In Campbell, the ASC found that while Mr. Campbell (the principle of the issuer in question) did not investigate the financial means of potential investors, there was sufficient evidence to find he did interact with them and was able to form an impression of their profession, means and financial circumstances. The ASC found that the evidence before them “together do not indicate inattention or disregard to prospective investors’ circumstances relevant to the Accredited Investor exemption” [para 104]. The ASC was also “not persuaded that the Accredited Investor exemption was unavailable for the distribution.” This was the case, despite the fact that they found at least one investor that did not qualify under the Accredited Investor exemption. The ASC made this ruling without specifically stating that a due diligence defence had been made out.

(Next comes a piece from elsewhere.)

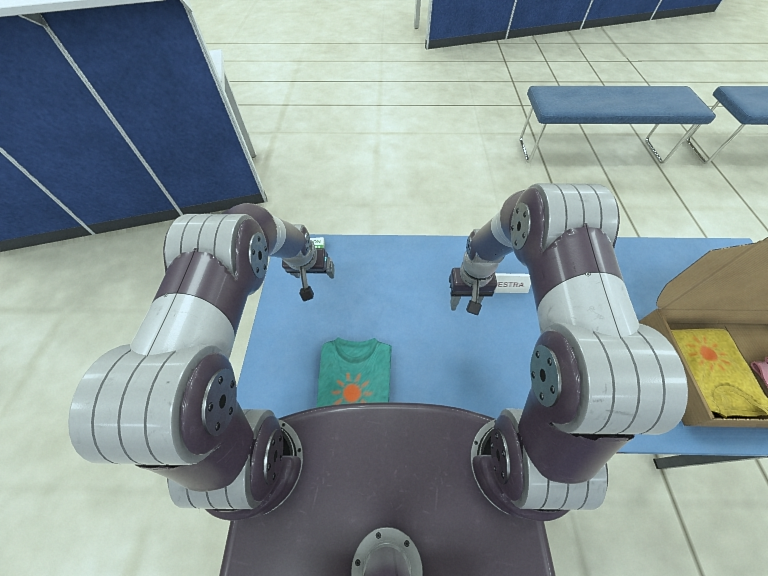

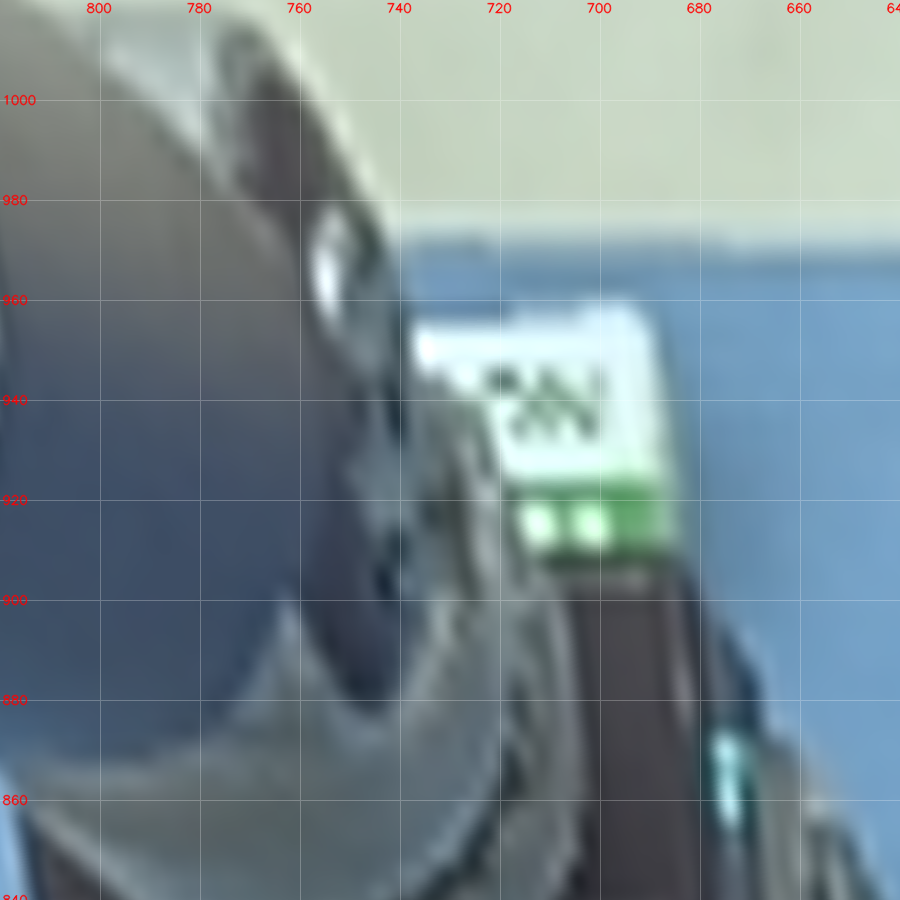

What we take from this is the following: it is up to the issuer to ensure the exemption claimed actually applies (and, after the recent amendments, to also get a signed risk acknowledgement form if selling to an individual). It is not enough to merely ask an investor if they are accredited more steps must be taken. However, if an issuer does take reasonable steps to satisfy itself that the exemption claimed applies, it may avoid a finding of liability, even if it turns out the exemption failed for one investor (or perhaps more than one). This will depend on the steps taken in the circumstances.

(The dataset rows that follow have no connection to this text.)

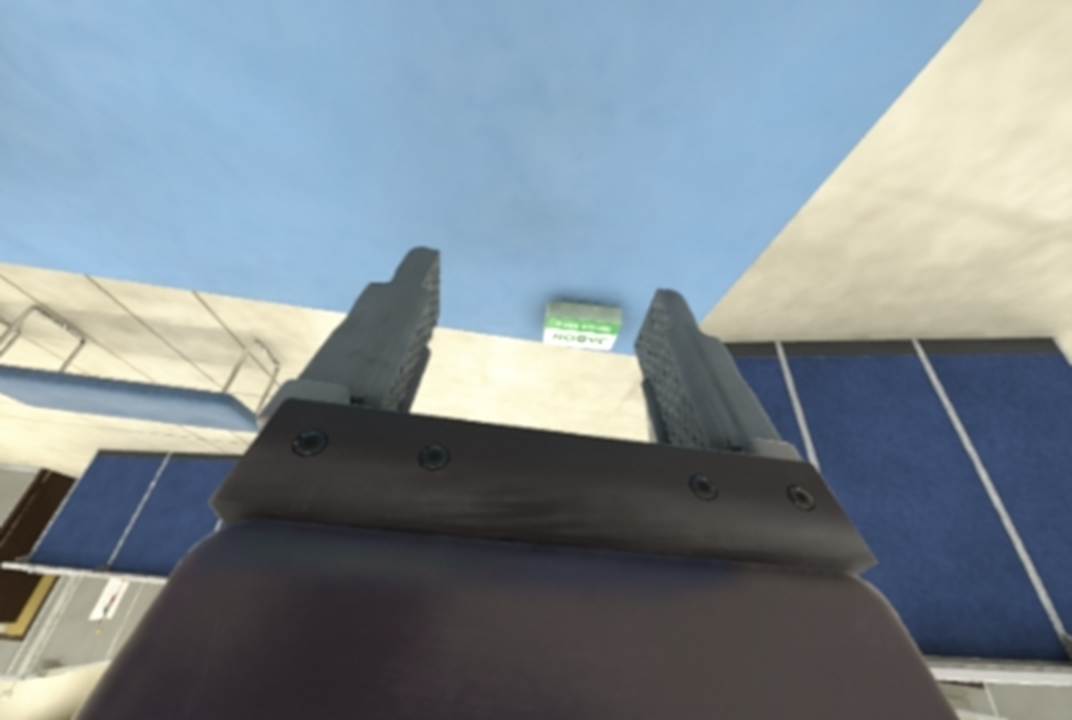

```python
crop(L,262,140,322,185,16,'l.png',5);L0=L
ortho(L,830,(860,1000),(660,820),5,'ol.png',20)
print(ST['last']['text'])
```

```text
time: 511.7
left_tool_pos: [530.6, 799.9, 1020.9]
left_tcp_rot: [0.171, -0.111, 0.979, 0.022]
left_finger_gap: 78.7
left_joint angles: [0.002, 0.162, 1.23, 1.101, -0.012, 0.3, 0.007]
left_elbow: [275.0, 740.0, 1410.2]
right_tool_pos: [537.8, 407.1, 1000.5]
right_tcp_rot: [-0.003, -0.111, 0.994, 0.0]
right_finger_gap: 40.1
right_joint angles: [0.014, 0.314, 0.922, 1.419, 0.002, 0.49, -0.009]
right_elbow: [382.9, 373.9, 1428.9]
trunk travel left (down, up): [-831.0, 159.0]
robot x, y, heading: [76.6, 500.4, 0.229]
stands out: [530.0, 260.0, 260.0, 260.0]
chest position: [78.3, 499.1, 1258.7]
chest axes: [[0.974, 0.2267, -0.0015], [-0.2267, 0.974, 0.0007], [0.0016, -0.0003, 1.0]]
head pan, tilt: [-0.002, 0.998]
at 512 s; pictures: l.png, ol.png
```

Interestingly, the ASC made the findings in Campbell without hearing from Mr. Campbell. Normally, in order to satisfy a due diligence defence, one would expect detailed evidence from the principle of the issuer as to all the steps that were taken.
This leads us to the second takeaway: following the language quoted above, it appears the ASC took the view that once an Issuer has shown it has taken some steps to satisfy itself the exemption properly applies, the onus then switches to Staff of the Commission to demonstrate the steps taken were not reasonable in all the circumstances.
The lesson to be learned is this: an issuer must take reasonable steps to ensure an exemption is properly available when seeking to avoid the prospectus requirements. However, if those steps are taken and a Non-Accredited Investor nevertheless “falls through the cracks,” this fact in and of itself may not conclusively lead to a finding of a breach of the Act.
Of course, it is important to recognize that Re: Campbell may be an exceptional case. The prudent course, from a regulatory oversight perspective, is to assume the worst, and take all steps reasonably possible to ensure that an exemption applies and be able to prove that these steps were taken.
 The accredited investor exemption was recently amended on May 5, 2015, adding new requirements for sales to individuals. The amendments took place after the decisions discussed in this paper, but do not alter the analysis.
2 Re Transcap Corporation, 2013 ABCA 201, para. 90.
3 Re Campbell, 2015 ABASC 604.
4 R v City of Sault Ste Marie,  2 SCR 1299.
5 Euston Capital Corp, Re, 2007 ABASC 75.